The overcurrent threshold for Output1 and Output2 are set nominally 2.2 A and 3.8 A respectively.
DESIGN HINT: The OCP Threshold refers to the peak current in the internal switch. Be sure to add the 1/2
of the peak inductor ripple current to the DC load current in determining how close the actual operating point
is to the OCP Threshold.
OPERATING NEAR MAXIMUM DUTY CYCLE
If the TPS5429x is operated at maximum duty cycle, and if the input voltage is insufficient to support the output
voltage (at full load or during a load current transient) then there is a possibility that the output voltage falls from
regulation and trip the output UV comparator. If this should occur, the TPS5429x protection circuitry declares a
fault and enter hiccup mode.
DESIGN HINT: Ensure that under ALL conditions of line and load regulation that there is sufficient duty cycle
to maintain output voltage regulation.
DUAL SUPPLY OPERATION
It is possible to operate a TPS5429x from two supply voltages. If this application is desired, then the sequencing
of the supplies must be such that PVDD2 is above the UVLO voltage before PVDD1 begins to rise.
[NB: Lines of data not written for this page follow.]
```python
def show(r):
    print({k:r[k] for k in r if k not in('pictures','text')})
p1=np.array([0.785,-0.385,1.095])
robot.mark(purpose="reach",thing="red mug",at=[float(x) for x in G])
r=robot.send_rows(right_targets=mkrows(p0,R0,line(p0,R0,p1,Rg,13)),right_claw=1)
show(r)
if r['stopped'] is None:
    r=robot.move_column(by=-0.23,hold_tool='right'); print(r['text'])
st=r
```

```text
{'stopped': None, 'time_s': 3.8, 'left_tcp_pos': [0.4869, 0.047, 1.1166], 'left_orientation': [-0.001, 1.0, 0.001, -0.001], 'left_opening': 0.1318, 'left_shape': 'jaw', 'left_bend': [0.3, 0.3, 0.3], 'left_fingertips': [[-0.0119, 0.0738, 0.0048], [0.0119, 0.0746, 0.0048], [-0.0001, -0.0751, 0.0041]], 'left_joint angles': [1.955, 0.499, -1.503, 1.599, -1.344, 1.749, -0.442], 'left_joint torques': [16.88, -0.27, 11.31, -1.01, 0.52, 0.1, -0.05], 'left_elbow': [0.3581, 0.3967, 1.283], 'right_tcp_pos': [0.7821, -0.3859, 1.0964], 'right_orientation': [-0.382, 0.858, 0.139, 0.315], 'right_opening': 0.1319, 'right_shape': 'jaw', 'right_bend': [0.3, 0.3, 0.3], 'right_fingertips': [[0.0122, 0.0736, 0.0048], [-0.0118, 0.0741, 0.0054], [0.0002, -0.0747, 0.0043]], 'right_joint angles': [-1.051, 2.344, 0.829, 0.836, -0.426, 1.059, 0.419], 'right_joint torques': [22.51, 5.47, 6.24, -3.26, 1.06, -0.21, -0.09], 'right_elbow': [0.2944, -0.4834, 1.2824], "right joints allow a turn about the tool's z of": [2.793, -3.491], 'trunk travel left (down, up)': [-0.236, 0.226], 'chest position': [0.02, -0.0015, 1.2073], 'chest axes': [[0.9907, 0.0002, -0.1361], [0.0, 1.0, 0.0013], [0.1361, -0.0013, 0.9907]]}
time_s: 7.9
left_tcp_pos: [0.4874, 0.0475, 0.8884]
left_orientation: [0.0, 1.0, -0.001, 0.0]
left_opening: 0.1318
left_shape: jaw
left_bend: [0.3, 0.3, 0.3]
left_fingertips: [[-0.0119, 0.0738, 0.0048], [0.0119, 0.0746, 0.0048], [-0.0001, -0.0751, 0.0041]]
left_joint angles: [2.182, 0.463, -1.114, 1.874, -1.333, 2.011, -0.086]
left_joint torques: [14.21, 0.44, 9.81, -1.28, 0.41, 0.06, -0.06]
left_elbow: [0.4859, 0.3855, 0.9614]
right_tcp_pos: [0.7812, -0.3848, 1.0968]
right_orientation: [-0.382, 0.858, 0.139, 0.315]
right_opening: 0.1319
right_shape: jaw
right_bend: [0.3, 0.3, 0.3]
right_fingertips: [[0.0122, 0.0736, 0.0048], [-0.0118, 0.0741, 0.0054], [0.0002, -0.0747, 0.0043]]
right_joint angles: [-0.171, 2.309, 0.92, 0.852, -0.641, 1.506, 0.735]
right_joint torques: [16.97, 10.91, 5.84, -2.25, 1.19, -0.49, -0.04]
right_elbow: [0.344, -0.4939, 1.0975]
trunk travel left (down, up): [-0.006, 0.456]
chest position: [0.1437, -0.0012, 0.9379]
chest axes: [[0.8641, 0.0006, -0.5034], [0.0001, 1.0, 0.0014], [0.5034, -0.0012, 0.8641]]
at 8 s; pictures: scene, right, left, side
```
This is to
ensure the internal regulator and the control circuitry is in operation before PVDD1 supplies energy to the output.
In addition, Output1 must be held in the disabled state (EN1 high) until there is sufficient voltage on PVDD1 to
support Output1 in regulation. (See Operating near Maximum Duty Cycle)
The preferred sequence of events follows:
1. PVDD2 rises above the input UVLO voltage
2. PVDD1 rises with Output1 disabled until PVDD1 rises above level to support Output1 regulation
With the two conditions above satisfied, there is no restriction on PVDD2 to be greater than, or less than PVDD1.
DESIGN HINT: An R-C delay on EN1 may be used to delay the startup of Output1 for a long enough period
of time to ensure PVDD1 can support Output1 load.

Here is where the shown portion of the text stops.